7 lingkungan, serta karakteristik lainnya menuju pembentukan kepribadian dewasa. Namun sebaliknya jika kepribadian mengalami penyimpangan, semua unsurunsur penting yang mendasari realisasi diri akan terhambat. Sehingga bisa mengganggu kehidupan sosial yang normal dan baik. Terdapat beberapa pendekatan yang dikemukakan oleh para ahli untuk memahami kepribadian individu. Salah satunya adalah Five Factor Model atau yang lebih sering disebut dengan Big Five Personality. Big Five Personality adalah teori faktor trait dengan lima kategori sifat secara umum meliputi emosi, tindakan, dan faktor sosial (Pervin, 2005). Feist (2008) menuliskan di dalam bukunya bahwa pendekatan trait ini menunjukkan sejumlah permanensi dalam usia yang berarti bahwa orang dewasa cenderung mempertahankan struktur kepribadian yang sama ketika usia mereka semakin bertambah. Selanjutnya kepribadian adalah sebuah karakteristik di dalam diri individu yang relatif menetap, bertahan, memiliki pengaruh terhadap cara individu berpikir dan berperilaku terhadap lingkungan. Pervin (2005) menyatakan bahwa big five adalah teori faktor trait dengan lima kategori sifat secara umum meliputi emosi, tindakan, dan faktor sosial. Lima trait kepribadian tersebut yakni trait conscientiousness (kenuranian), extraversion (keterbukaan), agreableness, neurotisisme (ketidakstabilan emosional), openness to experience (terbuka pada pengalaman). Pada dasarnya tingkah laku yang dimiliki individu dalam hal ini perilaku bullying tidak bisa dipisahkan dari kepribadian yang mereka miliki. Apa yang menyebabkan pelaku atau korban

8 bullying melakukan hal tersebut pada orang lain tentu salah satunya didasari oleh sifat, karakter, maupun kepribadian yang dimiliki pada masing-masing individu.
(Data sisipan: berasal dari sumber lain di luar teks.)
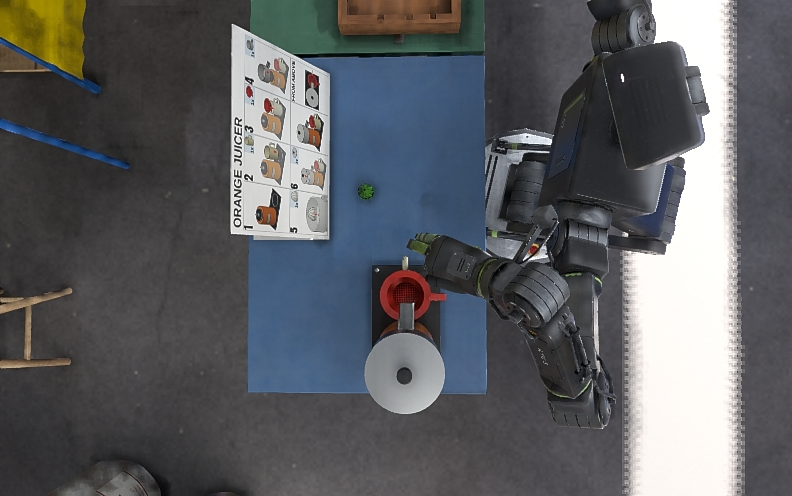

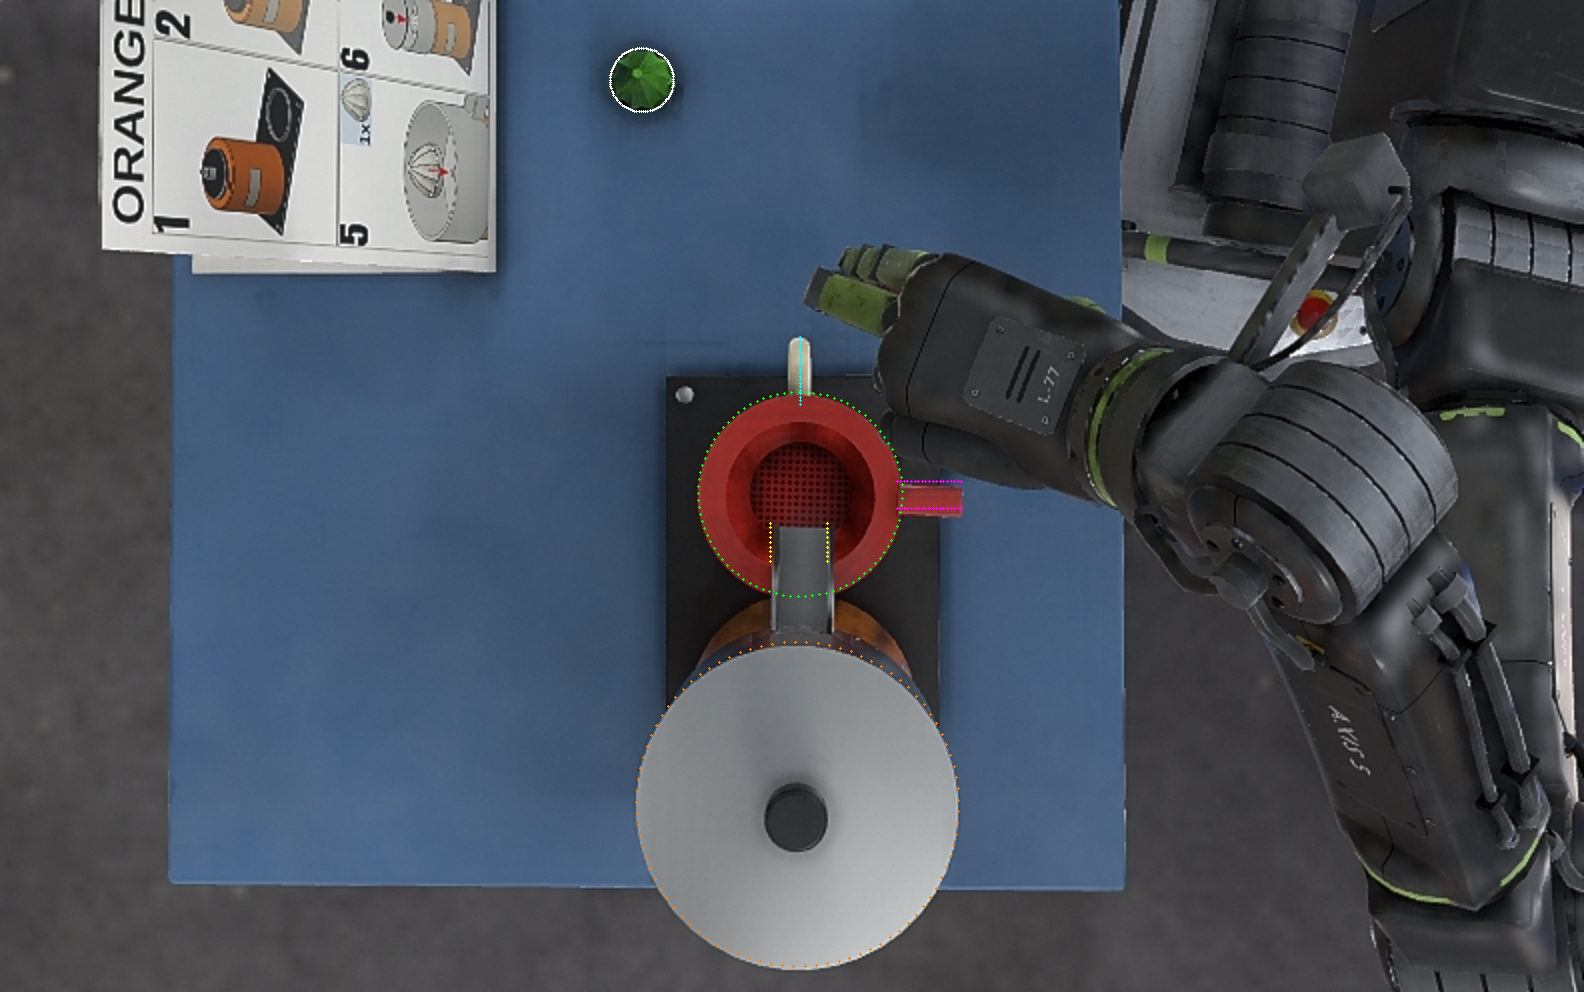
Berdasarkan uraian di atas maka peneliti ingin meneliti hubungan antara big five personality dengan bullying (tradisional bullying dan cyberbullying). B. Pertanyaan Penelitian Berdasarkan latar belakang yang telah dikemukakan di atas, maka peneliti merumuskan masalah penelitian Apakah ada hubungan antara big five personality dengan perilaku bullying (bullying tradisional dan cyberbullying) pada siswa SMP Darul Muttaqien Jakarta Selatan. C. Tujuan Penelitian Penelitian ini bertujuan untuk mengetahui hubungan antara big five personality dengan perilaku bullying (bullying tradisional dan cyberbullying) pada siswa SMP Darul Muttaqien Jakarta Selatan. D. Manfaat Penelitian 1. Manfaat Teoritis Penelitian ini diharapkan dapat memberikan dan menambah literatur yang bermanfaat bagi perkembangan ilmu pengetahuan, khususnya psikologi sosial dan psikologi pendidikan yang berkaitan dengan big five personality dan hubungannya dengan perilaku bullying (bullying tradisional dan cyberbullying) pada siswa SMP Darul Muttaqien Jakarta Selatan.

9 2. Manfaat Praktis Memberikan informasi khususnya bagi siswa dan lembaga pendidikan yang terkait mengenai big five personality dengan perilaku bullying (bullying tradisional dan cyberbullying) pada siswa SMP Darul Muttaqien Jakarta Selatan.